SHANGHAI (Reuters) – As U.S. investors dump shares in Chinese companies blacklisted by outgoing President Donald Trump, bargain hunters in China are taking the opposite side of that trade, wagering that a Joe Biden presidency will reverse the investment ban.

Trump signed an executive order on Nov. 12 that bars U.S. securities investment in Chinese companies allegedly owned or controlled by the Chinese military.

The outgoing U.S. president is considering expanding that blacklist of 35 firms to include Alibaba and Tencent.

As U.S. investors rush to sell shares in the sanctioned companies and their subsidiaries before the executive order takes effect on Jan. 11, Chinese investors are swooping in.

Since the order was announced, holdings by mainland Chinese in the Hong Kong-listed shares of China Railway Construction Corp (CRCC) and CNOOC Ltd via the China-Hong Kong Connect roughly tripled, according to bourse operator Hong Kong Exchanges and Clearing Ltd.

Other blacklisted stocks, including railway equipment maker CRRC Corp, China Communications Construction Co and semiconductor giant SMIC also witnessed heavy money inflows.

Zhu Haifeng, a veteran Chinese retail investor, said he bargain hunted in CNOOC and CRRC, which both had lost as much as 27% since the Trump order.

“They are globally-competitive companies, and are China’s ‘name cards’,” said Zhu, who sees limited impact on the companies’ fundamentals from the U.S. sanctions.

Wan Chengshui, portfolio manager at Hangzhou-based Golden Eagle Fund Management Co, said he plans to increase his holdings in Tencent, if prices fall further.

“Trump politicized everything in the name of national security. When Biden takes office, I think things will take a turn for the better,” said Wan, predicting Trump’s executive order will be nullified, and sanctions against Tencent and Alibaba won’t materialize.

Wan is not alone.

When Tencent slumped nearly 5% in Hong Kong following news of the potential blacklisting on Thursday, Chinese investors ploughed a net HK$4.6 billion ($593.29 million) into its shares via a cross-border trading channel, making it the most actively-traded stock under the scheme that day.

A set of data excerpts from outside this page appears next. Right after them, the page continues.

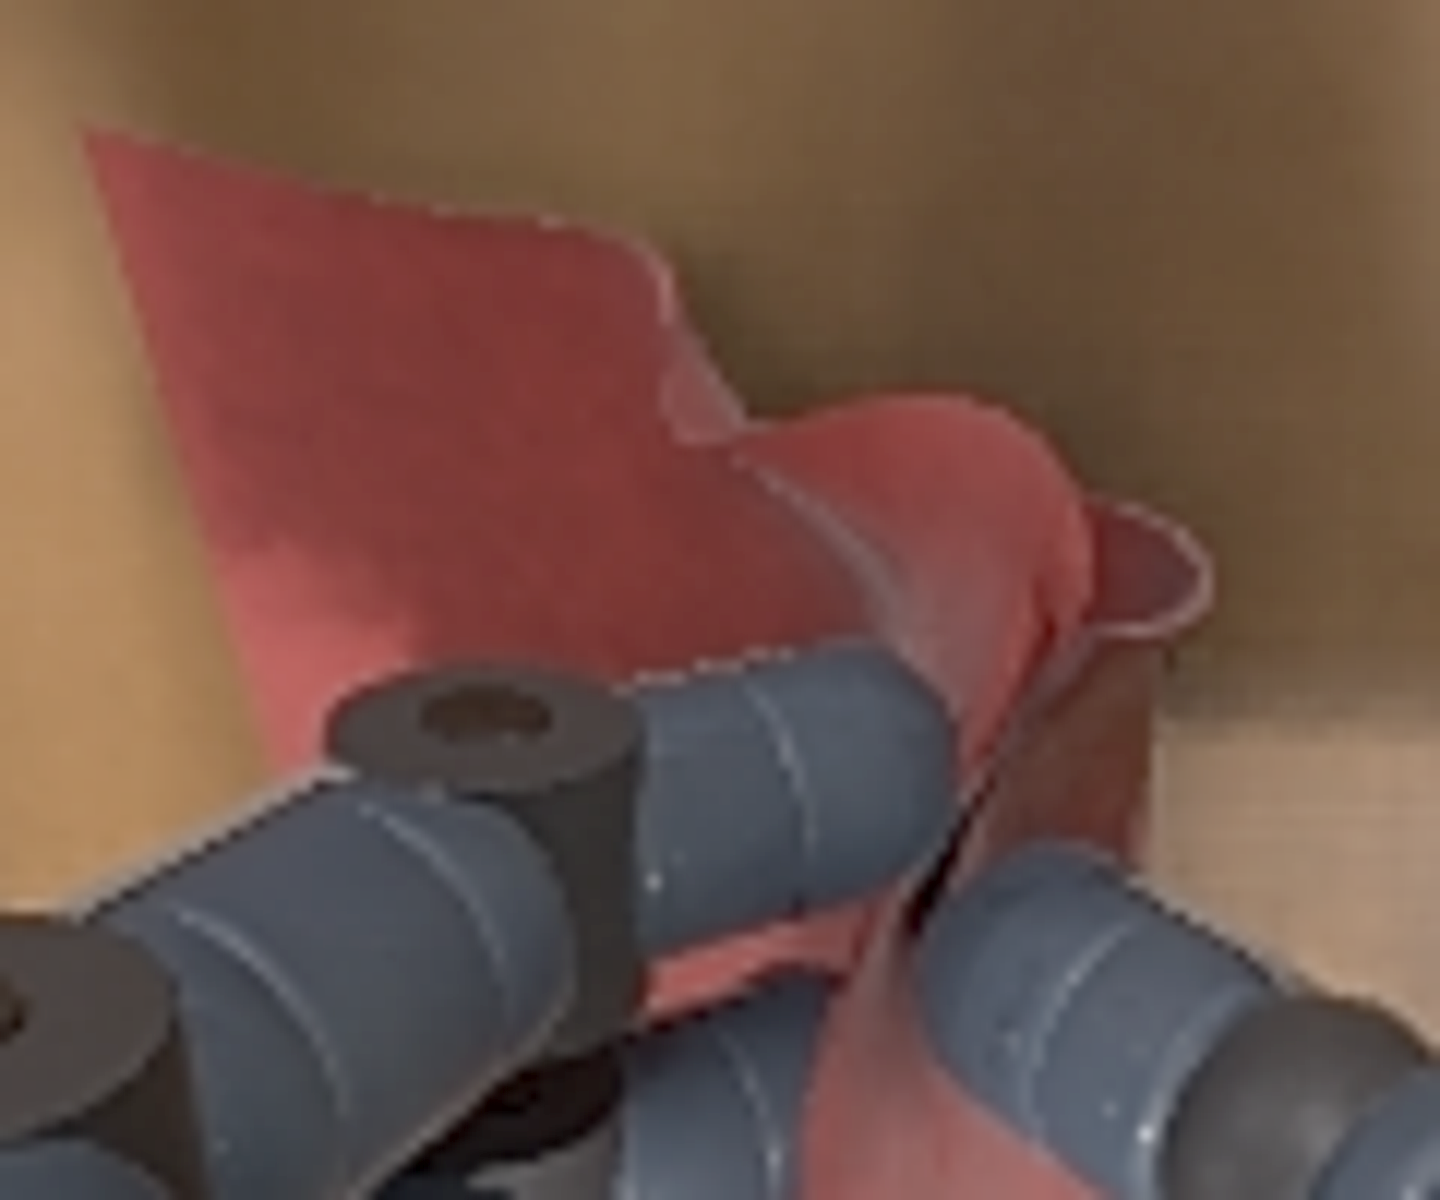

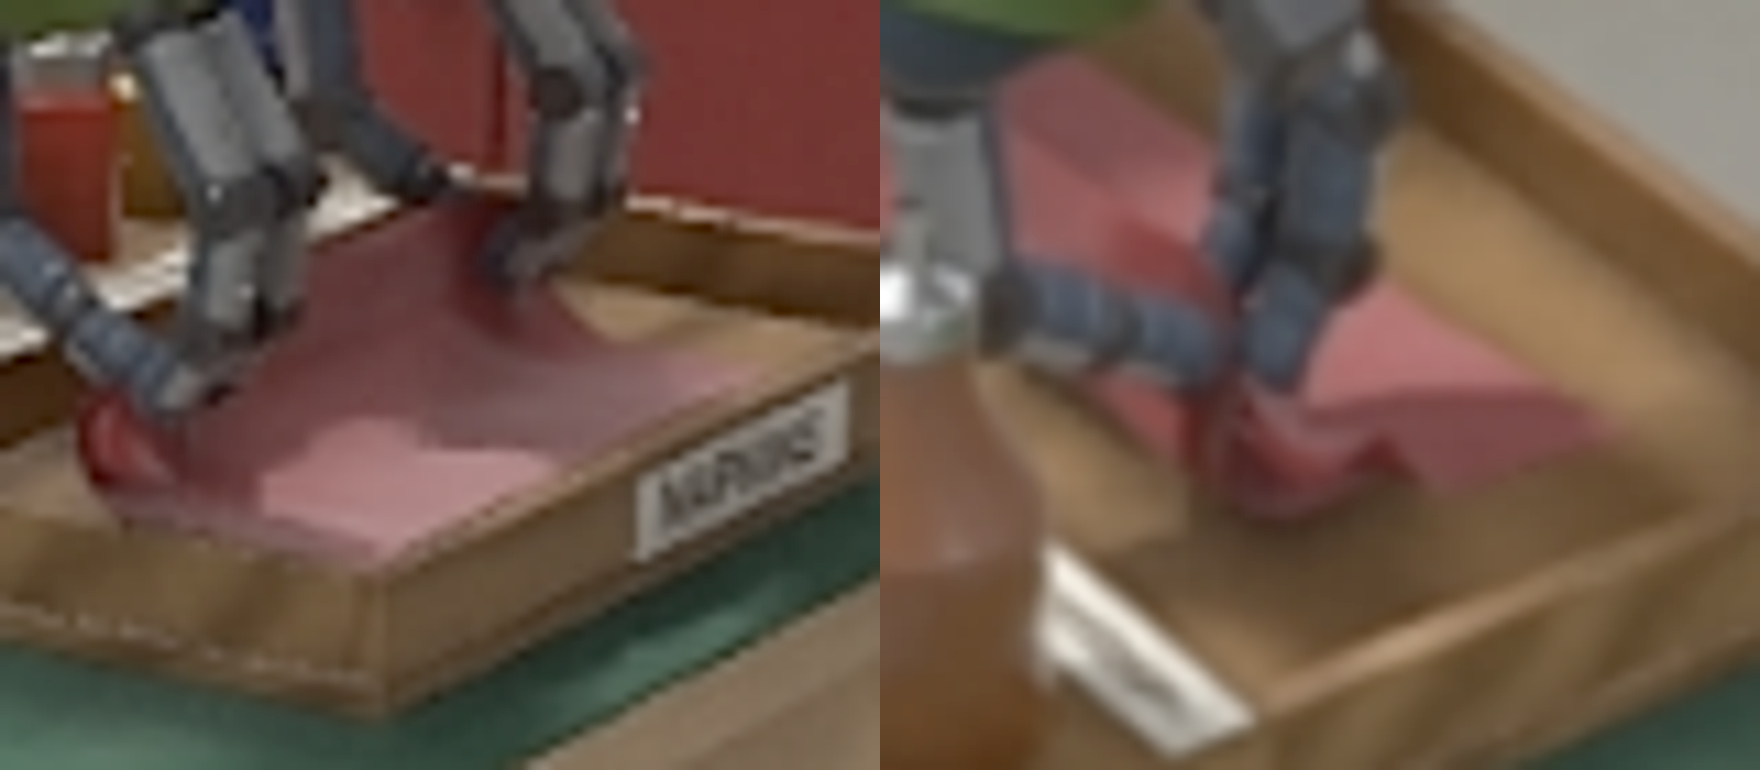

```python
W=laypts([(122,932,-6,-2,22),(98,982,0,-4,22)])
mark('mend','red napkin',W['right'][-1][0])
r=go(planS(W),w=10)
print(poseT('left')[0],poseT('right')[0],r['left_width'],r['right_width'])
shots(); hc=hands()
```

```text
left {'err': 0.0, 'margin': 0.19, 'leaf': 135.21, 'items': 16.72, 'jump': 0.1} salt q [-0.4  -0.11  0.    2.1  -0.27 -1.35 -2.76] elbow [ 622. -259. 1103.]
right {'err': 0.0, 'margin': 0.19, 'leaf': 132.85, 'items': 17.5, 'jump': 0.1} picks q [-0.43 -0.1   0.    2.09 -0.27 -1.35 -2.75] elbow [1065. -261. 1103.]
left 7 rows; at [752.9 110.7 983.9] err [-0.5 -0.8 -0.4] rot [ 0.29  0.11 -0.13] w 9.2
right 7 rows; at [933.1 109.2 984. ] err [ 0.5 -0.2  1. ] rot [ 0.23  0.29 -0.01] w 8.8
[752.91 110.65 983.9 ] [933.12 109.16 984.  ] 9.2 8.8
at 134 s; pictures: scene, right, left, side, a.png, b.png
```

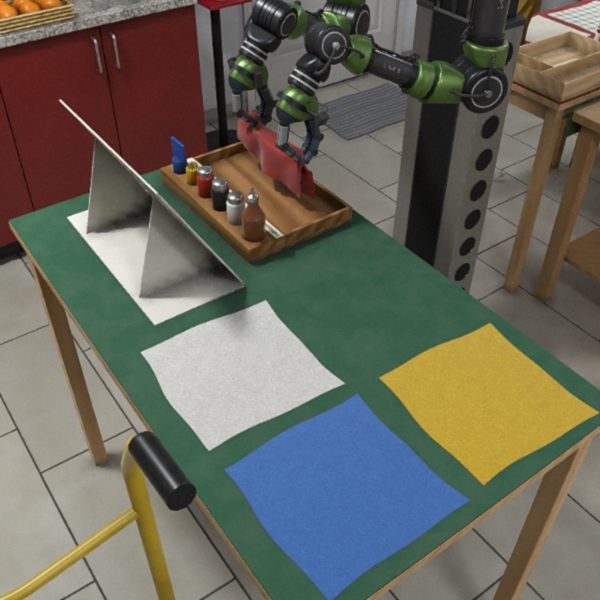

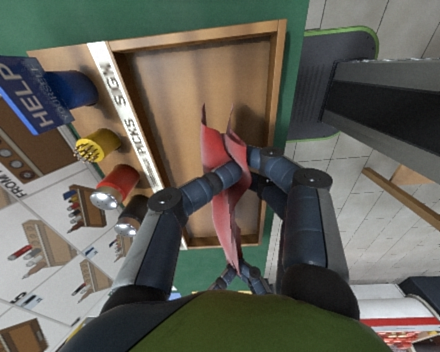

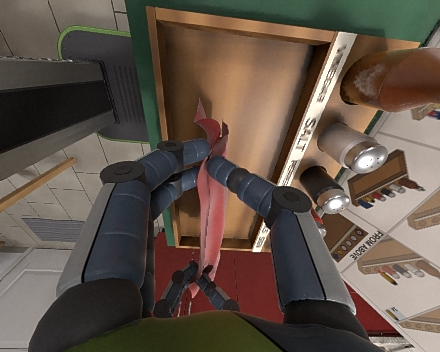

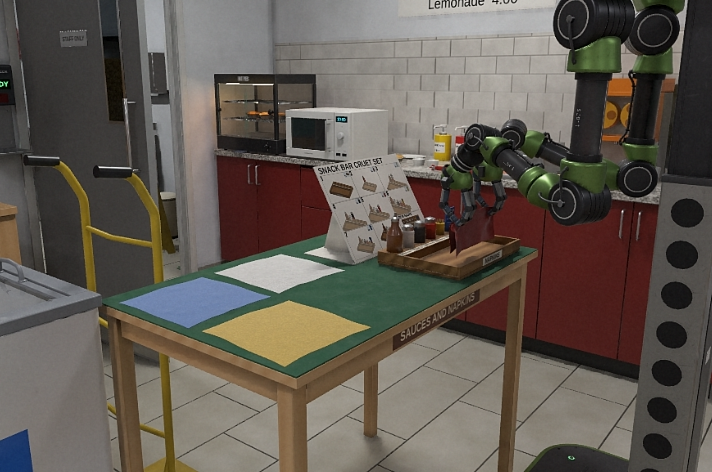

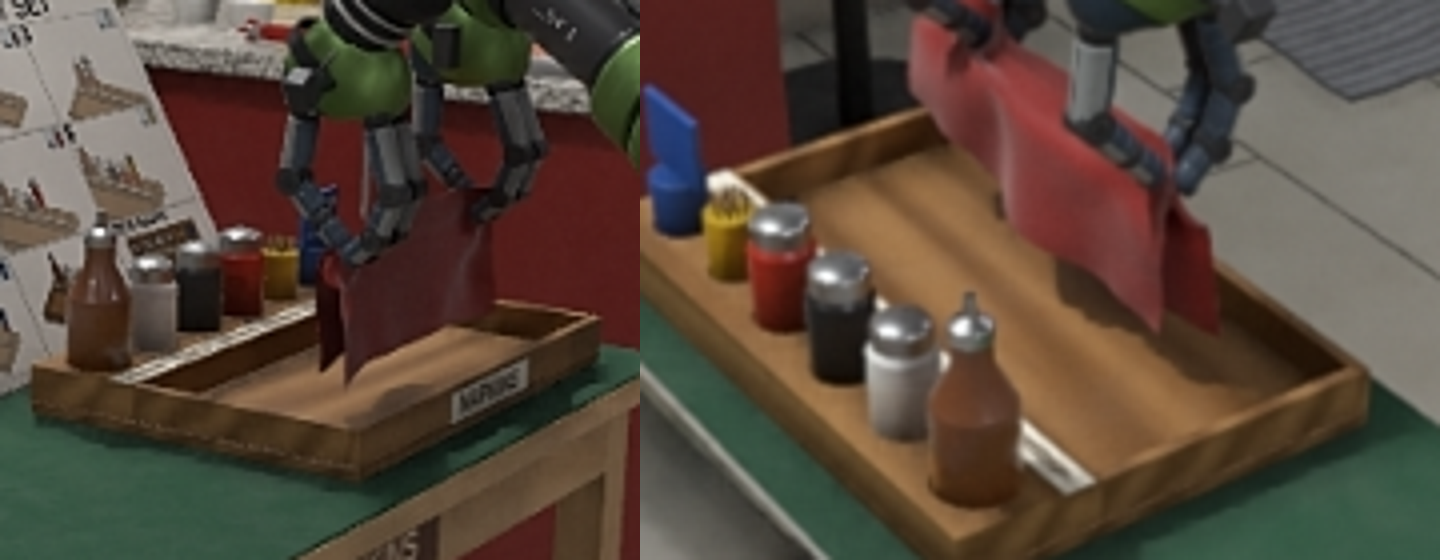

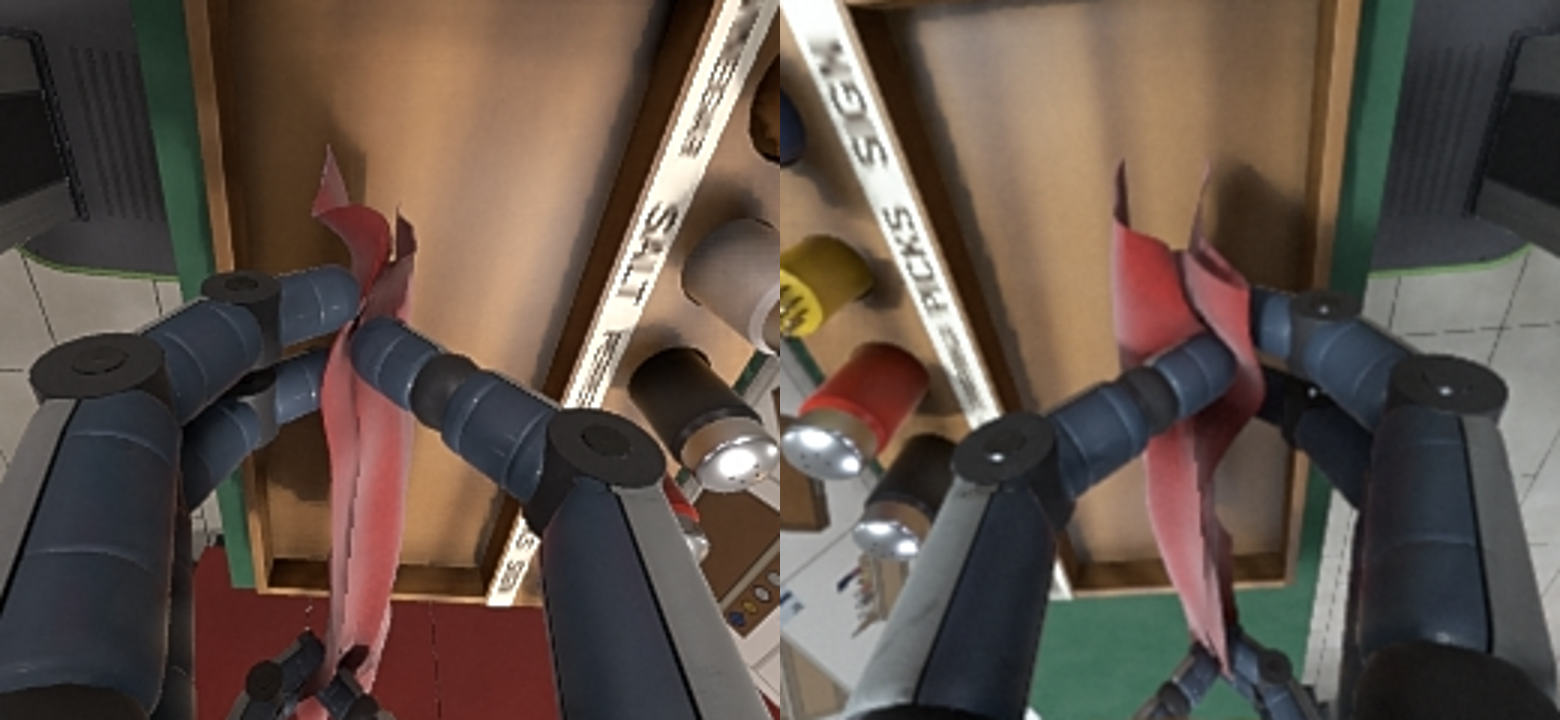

Global index publishers MSCI, FTSE Russell and S&P Dow Jones Index have all scrambled to delete the blacklisted securities from their global benchmarks, forcing passive investors to shed those holdings.

Phillip Wool, head of investment solutions at Rayliant Global Advisors, said investors could find bargains as active investors dump shares to front-run passive outflows.

“Non-U.S. investors will look at prices of those stocks falling and, at some point, decide it’s a buying opportunity,” Wool said.

Meanwhile, uncertainty lingers around the scope and implications of Trump’s executive order, while the gradual expansion of the list is another guessing game, Wool said.

Therefore “there’s also a potential opportunity for active investors in terms of outguessing the rest of the market as to how the political situation is going to unfold.”

After making U-turns twice this month on the issue, the New York Stock Exchange on Wednesday said it will delist three Chinese telecom companies.

Since NYSE’s first delisting announcement on Jan 1, Chinese investors have been adamant buyers. Mainland holdings under Connect in China Mobile Ltd, China Telecom Corp Ltd and China Unicom Hong Kong Ltd, have jumped 37%, 28% and 41%, respectively.